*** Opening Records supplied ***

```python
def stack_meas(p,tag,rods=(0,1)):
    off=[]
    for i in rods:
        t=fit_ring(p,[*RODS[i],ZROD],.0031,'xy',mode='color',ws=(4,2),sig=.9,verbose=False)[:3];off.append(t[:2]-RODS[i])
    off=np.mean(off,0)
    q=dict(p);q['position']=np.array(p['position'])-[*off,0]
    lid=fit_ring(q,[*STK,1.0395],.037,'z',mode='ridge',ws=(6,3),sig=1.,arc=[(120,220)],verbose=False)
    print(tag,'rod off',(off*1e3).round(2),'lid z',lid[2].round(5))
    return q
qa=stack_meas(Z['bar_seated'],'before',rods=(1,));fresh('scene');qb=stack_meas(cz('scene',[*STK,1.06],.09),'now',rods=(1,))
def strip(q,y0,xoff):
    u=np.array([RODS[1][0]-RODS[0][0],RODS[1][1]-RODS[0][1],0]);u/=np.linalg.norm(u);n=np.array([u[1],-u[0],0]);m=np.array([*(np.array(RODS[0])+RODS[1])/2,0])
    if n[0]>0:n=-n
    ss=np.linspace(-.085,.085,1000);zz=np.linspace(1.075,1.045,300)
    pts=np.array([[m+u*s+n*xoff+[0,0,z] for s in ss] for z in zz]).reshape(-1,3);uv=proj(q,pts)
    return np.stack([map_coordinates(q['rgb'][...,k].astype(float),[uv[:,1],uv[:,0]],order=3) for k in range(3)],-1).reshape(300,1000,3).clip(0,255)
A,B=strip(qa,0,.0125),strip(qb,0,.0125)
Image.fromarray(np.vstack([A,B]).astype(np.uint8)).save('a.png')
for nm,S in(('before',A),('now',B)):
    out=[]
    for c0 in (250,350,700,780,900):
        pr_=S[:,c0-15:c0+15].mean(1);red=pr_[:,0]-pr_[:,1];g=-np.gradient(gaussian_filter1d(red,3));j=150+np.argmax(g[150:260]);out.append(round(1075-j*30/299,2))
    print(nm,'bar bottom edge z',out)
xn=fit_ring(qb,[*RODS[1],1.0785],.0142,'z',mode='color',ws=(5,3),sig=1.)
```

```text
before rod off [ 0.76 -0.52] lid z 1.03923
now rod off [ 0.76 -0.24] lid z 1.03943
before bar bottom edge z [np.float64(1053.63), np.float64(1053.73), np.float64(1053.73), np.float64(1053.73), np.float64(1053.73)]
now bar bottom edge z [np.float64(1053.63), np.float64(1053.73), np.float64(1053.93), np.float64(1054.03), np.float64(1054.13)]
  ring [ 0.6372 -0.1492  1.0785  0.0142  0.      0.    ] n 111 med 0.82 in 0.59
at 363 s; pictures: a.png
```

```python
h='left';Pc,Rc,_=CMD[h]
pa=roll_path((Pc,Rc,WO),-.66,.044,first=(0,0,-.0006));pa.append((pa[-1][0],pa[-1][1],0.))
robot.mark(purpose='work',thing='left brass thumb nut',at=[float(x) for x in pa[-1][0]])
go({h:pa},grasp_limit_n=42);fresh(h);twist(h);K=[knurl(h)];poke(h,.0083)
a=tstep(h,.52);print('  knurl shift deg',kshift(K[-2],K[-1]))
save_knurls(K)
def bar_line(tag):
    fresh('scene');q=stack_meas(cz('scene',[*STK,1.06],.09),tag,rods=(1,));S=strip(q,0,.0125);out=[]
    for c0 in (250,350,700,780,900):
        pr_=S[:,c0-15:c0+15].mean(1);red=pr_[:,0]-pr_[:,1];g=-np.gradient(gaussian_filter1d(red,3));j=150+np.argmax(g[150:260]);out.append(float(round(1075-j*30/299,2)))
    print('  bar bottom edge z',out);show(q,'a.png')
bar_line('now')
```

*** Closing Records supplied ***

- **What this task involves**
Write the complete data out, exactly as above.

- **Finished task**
```python
def stack_meas(p,tag,rods=(0,1)):
    off=[]
    for i in rods:
        t=fit_ring(p,[*RODS[i],ZROD],.0031,'xy',mode='color',ws=(4,2),sig=.9,verbose=False)[:3];off.append(t[:2]-RODS[i])
    off=np.mean(off,0)
    q=dict(p);q['position']=np.array(p['position'])-[*off,0]
    lid=fit_ring(q,[*STK,1.0395],.037,'z',mode='ridge',ws=(6,3),sig=1.,arc=[(120,220)],verbose=False)
    print(tag,'rod off',(off*1e3).round(2),'lid z',lid[2].round(5))
    return q
qa=stack_meas(Z['bar_seated'],'before',rods=(1,));fresh('scene');qb=stack_meas(cz('scene',[*STK,1.06],.09),'now',rods=(1,))
def strip(q,y0,xoff):
    u=np.array([RODS[1][0]-RODS[0][0],RODS[1][1]-RODS[0][1],0]);u/=np.linalg.norm(u);n=np.array([u[1],-u[0],0]);m=np.array([*(np.array(RODS[0])+RODS[1])/2,0])
    if n[0]>0:n=-n
    ss=np.linspace(-.085,.085,1000);zz=np.linspace(1.075,1.045,300)
    pts=np.array([[m+u*s+n*xoff+[0,0,z] for s in ss] for z in zz]).reshape(-1,3);uv=proj(q,pts)
    return np.stack([map_coordinates(q['rgb'][...,k].astype(float),[uv[:,1],uv[:,0]],order=3) for k in range(3)],-1).reshape(300,1000,3).clip(0,255)
A,B=strip(qa,0,.0125),strip(qb,0,.0125)
Image.fromarray(np.vstack([A,B]).astype(np.uint8)).save('a.png')
for nm,S in(('before',A),('now',B)):
    out=[]
    for c0 in (250,350,700,780,900):
        pr_=S[:,c0-15:c0+15].mean(1);red=pr_[:,0]-pr_[:,1];g=-np.gradient(gaussian_filter1d(red,3));j=150+np.argmax(g[150:260]);out.append(round(1075-j*30/299,2))
    print(nm,'bar bottom edge z',out)
xn=fit_ring(qb,[*RODS[1],1.0785],.0142,'z',mode='color',ws=(5,3),sig=1.)
```

```text
before rod off [ 0.76 -0.52] lid z 1.03923
now rod off [ 0.76 -0.24] lid z 1.03943
before bar bottom edge z [np.float64(1053.63), np.float64(1053.73), np.float64(1053.73), np.float64(1053.73), np.float64(1053.73)]
now bar bottom edge z [np.float64(1053.63), np.float64(1053.73), np.float64(1053.93), np.float64(1054.03), np.float64(1054.13)]
  ring [ 0.6372 -0.1492  1.0785  0.0142  0.      0.    ] n 111 med 0.82 in 0.59
at 363 s; pictures: a.png
```

```python
h='left';Pc,Rc,_=CMD[h]
pa=roll_path((Pc,Rc,WO),-.66,.044,first=(0,0,-.0006));pa.append((pa[-1][0],pa[-1][1],0.))
robot.mark(purpose='work',thing='left brass thumb nut',at=[float(x) for x in pa[-1][0]])
go({h:pa},grasp_limit_n=42);fresh(h);twist(h);K=[knurl(h)];poke(h,.0083)
a=tstep(h,.52);print('  knurl shift deg',kshift(K[-2],K[-1]))
save_knurls(K)
def bar_line(tag):
    fresh('scene');q=stack_meas(cz('scene',[*STK,1.06],.09),tag,rods=(1,));S=strip(q,0,.0125);out=[]
    for c0 in (250,350,700,780,900):
        pr_=S[:,c0-15:c0+15].mean(1);red=pr_[:,0]-pr_[:,1];g=-np.gradient(gaussian_filter1d(red,3));j=150+np.argmax(g[150:260]);out.append(float(round(1075-j*30/299,2)))
    print('  bar bottom edge z',out);show(q,'a.png')
bar_line('now')
```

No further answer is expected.